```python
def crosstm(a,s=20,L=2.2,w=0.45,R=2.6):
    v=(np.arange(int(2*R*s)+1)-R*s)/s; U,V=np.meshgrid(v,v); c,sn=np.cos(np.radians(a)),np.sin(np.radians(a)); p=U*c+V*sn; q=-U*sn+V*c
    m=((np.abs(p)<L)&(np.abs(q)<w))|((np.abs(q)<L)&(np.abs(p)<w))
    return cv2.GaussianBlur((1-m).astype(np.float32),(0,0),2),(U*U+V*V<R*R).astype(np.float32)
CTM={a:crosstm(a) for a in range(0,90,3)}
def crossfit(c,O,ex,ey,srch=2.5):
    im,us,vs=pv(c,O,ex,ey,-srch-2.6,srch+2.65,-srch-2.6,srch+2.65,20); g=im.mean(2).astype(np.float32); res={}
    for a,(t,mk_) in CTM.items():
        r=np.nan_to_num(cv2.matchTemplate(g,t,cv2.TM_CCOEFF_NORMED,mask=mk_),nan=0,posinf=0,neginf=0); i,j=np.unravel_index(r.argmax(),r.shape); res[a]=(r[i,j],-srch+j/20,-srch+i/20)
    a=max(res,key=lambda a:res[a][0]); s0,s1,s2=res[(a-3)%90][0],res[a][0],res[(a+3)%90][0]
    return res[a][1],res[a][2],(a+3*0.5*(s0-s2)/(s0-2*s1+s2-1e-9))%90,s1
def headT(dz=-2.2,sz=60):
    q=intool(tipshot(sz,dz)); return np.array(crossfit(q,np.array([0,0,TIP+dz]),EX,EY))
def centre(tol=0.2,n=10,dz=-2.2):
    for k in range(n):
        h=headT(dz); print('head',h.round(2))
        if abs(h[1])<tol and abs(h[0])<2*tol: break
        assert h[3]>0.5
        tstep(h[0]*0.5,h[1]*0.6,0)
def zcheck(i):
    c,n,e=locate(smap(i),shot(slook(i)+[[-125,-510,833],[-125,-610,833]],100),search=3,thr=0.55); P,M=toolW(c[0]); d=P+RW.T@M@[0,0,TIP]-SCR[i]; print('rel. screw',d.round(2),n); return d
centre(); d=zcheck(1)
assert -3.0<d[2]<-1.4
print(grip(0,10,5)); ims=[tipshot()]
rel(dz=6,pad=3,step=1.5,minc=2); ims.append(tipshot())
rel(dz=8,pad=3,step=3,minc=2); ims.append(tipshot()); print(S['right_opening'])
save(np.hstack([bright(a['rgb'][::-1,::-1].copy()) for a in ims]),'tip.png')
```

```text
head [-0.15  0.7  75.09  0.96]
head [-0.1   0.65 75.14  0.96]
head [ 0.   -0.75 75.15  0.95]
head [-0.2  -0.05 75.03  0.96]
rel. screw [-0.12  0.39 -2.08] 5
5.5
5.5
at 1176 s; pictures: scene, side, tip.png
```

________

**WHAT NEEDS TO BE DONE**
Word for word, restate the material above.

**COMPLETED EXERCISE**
```python
def crosstm(a,s=20,L=2.2,w=0.45,R=2.6):
    v=(np.arange(int(2*R*s)+1)-R*s)/s; U,V=np.meshgrid(v,v); c,sn=np.cos(np.radians(a)),np.sin(np.radians(a)); p=U*c+V*sn; q=-U*sn+V*c
    m=((np.abs(p)<L)&(np.abs(q)<w))|((np.abs(q)<L)&(np.abs(p)<w))
    return cv2.GaussianBlur((1-m).astype(np.float32),(0,0),2),(U*U+V*V<R*R).astype(np.float32)
CTM={a:crosstm(a) for a in range(0,90,3)}
def crossfit(c,O,ex,ey,srch=2.5):
    im,us,vs=pv(c,O,ex,ey,-srch-2.6,srch+2.65,-srch-2.6,srch+2.65,20); g=im.mean(2).astype(np.float32); res={}
    for a,(t,mk_) in CTM.items():
        r=np.nan_to_num(cv2.matchTemplate(g,t,cv2.TM_CCOEFF_NORMED,mask=mk_),nan=0,posinf=0,neginf=0); i,j=np.unravel_index(r.argmax(),r.shape); res[a]=(r[i,j],-srch+j/20,-srch+i/20)
    a=max(res,key=lambda a:res[a][0]); s0,s1,s2=res[(a-3)%90][0],res[a][0],res[(a+3)%90][0]
    return res[a][1],res[a][2],(a+3*0.5*(s0-s2)/(s0-2*s1+s2-1e-9))%90,s1
def headT(dz=-2.2,sz=60):
    q=intool(tipshot(sz,dz)); return np.array(crossfit(q,np.array([0,0,TIP+dz]),EX,EY))
def centre(tol=0.2,n=10,dz=-2.2):
    for k in range(n):
        h=headT(dz); print('head',h.round(2))
        if abs(h[1])<tol and abs(h[0])<2*tol: break
        assert h[3]>0.5
        tstep(h[0]*0.5,h[1]*0.6,0)
def zcheck(i):
    c,n,e=locate(smap(i),shot(slook(i)+[[-125,-510,833],[-125,-610,833]],100),search=3,thr=0.55); P,M=toolW(c[0]); d=P+RW.T@M@[0,0,TIP]-SCR[i]; print('rel. screw',d.round(2),n); return d
centre(); d=zcheck(1)
assert -3.0<d[2]<-1.4
print(grip(0,10,5)); ims=[tipshot()]
rel(dz=6,pad=3,step=1.5,minc=2); ims.append(tipshot())
rel(dz=8,pad=3,step=3,minc=2); ims.append(tipshot()); print(S['right_opening'])
save(np.hstack([bright(a['rgb'][::-1,::-1].copy()) for a in ims]),'tip.png')
```

```text
head [-0.15  0.7  75.09  0.96]
head [-0.1   0.65 75.14  0.96]
head [ 0.   -0.75 75.15  0.95]
head [-0.2  -0.05 75.03  0.96]
rel. screw [-0.12  0.39 -2.08] 5
5.5
5.5
at 1176 s; pictures: scene, side, tip.png
```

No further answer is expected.